Use the delta x and delta y in the Pythagorean theorem to find the distance
Arc Length Problem

I really enjoy looking at maps. And I really enjoy plotting my position on a map and watching it change as I move. What do I mean by this? I mean if I'm at Disneyland and I'm trying to get from one end of Disneyland to the other, I like plotting my path on a map and seeing how far I've actually walked.

Curve Length

Let's say that I'm at Disneyland, and I'm following the line y = (2/3)x^(3/2). I'm going from (x=0, y=0) to (x=4, y=8). How can I find out how far exactly I walked?

Let's take a really close look at one small part of my path. Let's zoom in here. Right here, I will have walked delta x in the x direction and delta y in the y direction. This is kind of like a slope. I've got a delta y north and a delta x east. If I want to find the distance between my initial point and my final point, I'm going to use this delta x and delta y in the Pythagorean theorem, so I know that the distance between my initial point and my end point will be equal to the square root of (delta x^2 + delta y^2). Remember from the Pythagorean theorem, if c is the hypotenuse of a right triangle, then a^2 + b^2 = c^2, where a and b are the lengths of the other two legs.

Simplify what is under the square root by factoring
Curve Length Factoring

If I want to know the total distance that I walked in my trek across Disneyland, I'm going to find this distance, this square root of (delta x^2 + delta y^2), for each of these little regions, and I'm going to sum them all up. This (delta x^2 + delta y^2), all inside of a square root, looks a little bit ugly. Before I go any further, I'm going to simplify it. I'm going to factor out a delta x^2 from these two terms. I get (delta x^2)(1 + ((delta y)/(delta x))^2). Because I've got this delta x^2 as a product inside of my square root, I can pull it out of the product. My entire path becomes the sum over all of these little regions that I walked of delta x times the square root of (1 + ((delta y)/(delta x))^2). This would be my distance walked.
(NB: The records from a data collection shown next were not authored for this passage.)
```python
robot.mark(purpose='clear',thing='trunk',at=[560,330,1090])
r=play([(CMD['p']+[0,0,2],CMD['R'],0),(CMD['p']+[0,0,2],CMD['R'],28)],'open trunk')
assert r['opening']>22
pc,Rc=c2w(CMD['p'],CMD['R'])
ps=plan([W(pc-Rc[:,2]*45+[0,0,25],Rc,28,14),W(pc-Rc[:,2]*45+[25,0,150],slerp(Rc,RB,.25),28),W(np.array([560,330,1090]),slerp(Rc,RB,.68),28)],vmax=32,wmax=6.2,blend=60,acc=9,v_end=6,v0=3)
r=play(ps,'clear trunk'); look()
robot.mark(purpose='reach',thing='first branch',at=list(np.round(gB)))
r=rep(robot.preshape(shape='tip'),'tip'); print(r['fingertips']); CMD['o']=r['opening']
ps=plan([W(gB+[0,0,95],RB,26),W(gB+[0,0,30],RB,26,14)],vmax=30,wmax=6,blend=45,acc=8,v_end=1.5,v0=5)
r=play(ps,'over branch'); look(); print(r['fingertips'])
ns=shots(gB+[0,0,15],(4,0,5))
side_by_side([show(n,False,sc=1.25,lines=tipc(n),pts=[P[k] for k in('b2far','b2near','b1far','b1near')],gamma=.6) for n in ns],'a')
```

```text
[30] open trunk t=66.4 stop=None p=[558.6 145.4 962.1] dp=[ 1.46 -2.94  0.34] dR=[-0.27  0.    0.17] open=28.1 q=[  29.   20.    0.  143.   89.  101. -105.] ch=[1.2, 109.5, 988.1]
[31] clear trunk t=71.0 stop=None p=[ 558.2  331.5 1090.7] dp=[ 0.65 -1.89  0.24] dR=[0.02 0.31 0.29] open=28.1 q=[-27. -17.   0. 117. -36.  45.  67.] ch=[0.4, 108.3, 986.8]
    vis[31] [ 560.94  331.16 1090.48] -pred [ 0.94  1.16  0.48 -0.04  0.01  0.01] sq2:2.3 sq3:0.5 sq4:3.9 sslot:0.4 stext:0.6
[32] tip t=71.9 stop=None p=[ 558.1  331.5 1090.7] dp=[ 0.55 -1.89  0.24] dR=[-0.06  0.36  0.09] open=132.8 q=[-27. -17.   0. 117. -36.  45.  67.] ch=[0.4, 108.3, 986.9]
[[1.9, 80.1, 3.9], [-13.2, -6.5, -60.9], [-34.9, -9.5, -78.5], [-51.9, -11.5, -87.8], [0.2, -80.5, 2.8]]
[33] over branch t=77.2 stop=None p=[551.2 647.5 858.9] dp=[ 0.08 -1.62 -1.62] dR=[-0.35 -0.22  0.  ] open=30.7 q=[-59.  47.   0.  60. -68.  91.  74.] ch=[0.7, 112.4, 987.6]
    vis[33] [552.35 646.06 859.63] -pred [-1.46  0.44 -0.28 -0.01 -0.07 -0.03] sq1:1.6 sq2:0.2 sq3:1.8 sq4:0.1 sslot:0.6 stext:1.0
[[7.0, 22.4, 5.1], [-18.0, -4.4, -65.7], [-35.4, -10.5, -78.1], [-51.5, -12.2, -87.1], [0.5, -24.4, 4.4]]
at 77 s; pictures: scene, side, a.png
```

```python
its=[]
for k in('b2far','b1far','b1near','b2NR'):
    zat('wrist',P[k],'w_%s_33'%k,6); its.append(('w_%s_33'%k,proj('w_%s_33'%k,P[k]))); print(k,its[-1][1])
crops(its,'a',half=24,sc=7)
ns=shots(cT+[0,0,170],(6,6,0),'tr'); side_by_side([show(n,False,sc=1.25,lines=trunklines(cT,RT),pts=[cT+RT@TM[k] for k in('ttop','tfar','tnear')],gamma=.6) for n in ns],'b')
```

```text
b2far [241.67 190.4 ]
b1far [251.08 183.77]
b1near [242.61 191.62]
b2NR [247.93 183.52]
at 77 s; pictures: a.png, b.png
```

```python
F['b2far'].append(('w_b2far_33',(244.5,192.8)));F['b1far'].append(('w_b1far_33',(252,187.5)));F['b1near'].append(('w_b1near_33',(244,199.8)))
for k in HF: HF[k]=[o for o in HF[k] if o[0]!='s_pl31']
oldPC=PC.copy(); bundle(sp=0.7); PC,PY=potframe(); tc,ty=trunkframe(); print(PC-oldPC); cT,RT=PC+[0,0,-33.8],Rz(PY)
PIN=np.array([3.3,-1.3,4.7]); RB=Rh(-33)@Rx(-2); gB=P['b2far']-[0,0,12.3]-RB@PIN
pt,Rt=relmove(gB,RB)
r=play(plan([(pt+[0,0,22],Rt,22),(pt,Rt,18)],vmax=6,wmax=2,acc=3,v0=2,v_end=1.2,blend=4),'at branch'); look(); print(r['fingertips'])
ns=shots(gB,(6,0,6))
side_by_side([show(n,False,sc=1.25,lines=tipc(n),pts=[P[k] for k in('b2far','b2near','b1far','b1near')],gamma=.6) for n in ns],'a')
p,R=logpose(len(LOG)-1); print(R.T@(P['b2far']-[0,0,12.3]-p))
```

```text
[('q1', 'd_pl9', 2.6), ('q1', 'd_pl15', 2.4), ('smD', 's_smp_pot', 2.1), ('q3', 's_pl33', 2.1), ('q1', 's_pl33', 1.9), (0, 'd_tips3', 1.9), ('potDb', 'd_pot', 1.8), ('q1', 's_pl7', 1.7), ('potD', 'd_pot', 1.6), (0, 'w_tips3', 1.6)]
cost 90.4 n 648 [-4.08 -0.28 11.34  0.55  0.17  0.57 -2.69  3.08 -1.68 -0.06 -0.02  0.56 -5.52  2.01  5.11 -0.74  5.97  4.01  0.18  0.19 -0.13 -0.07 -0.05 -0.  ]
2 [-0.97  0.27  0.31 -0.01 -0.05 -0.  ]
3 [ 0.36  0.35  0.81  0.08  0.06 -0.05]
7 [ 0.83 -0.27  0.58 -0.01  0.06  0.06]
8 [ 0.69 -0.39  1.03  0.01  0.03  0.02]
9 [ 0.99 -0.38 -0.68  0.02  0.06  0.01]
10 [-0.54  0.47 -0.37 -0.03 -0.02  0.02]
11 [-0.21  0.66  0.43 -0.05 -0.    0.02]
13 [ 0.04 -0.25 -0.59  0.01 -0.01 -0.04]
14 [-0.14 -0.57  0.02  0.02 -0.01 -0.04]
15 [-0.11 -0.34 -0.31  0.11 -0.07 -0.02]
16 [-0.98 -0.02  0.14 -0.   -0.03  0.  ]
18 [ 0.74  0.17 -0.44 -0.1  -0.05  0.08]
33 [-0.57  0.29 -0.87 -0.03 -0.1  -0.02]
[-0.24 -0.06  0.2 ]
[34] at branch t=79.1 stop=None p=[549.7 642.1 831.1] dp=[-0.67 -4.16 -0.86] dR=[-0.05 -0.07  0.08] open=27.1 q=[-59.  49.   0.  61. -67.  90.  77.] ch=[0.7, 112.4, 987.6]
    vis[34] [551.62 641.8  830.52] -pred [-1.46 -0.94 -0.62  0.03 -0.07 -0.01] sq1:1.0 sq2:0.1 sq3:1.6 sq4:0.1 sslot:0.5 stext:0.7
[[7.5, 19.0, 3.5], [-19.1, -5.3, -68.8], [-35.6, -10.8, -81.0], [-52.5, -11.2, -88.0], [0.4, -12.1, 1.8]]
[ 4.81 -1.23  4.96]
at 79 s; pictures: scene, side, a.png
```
Using the Pythagorean theorem over a large distance isn't as accurate as using it over a much smaller distance. In fact, if I take these segment lengths to be zero, that is take the limit as delta x goes to zero of these segments, I end up getting the exact length of my path. I also end up getting the limit as delta x goes to zero the sum over all of my segments of the square root of ((1 + ((delta y)/(delta x))^2)) (delta x). When I take that limit, it's nothing more than a Riemann sum that I've taken the limit of. This is an integral. This equals the integral from the start of my path, a, to the end of my path, b, of the square root of (1 + (y`)^2)dx. This y` is just dy/dx, so that's what happens to this delta y/delta x term as delta x goes to zero. This stops being the slope of the line and starts becoming the slope of the tangent of the line.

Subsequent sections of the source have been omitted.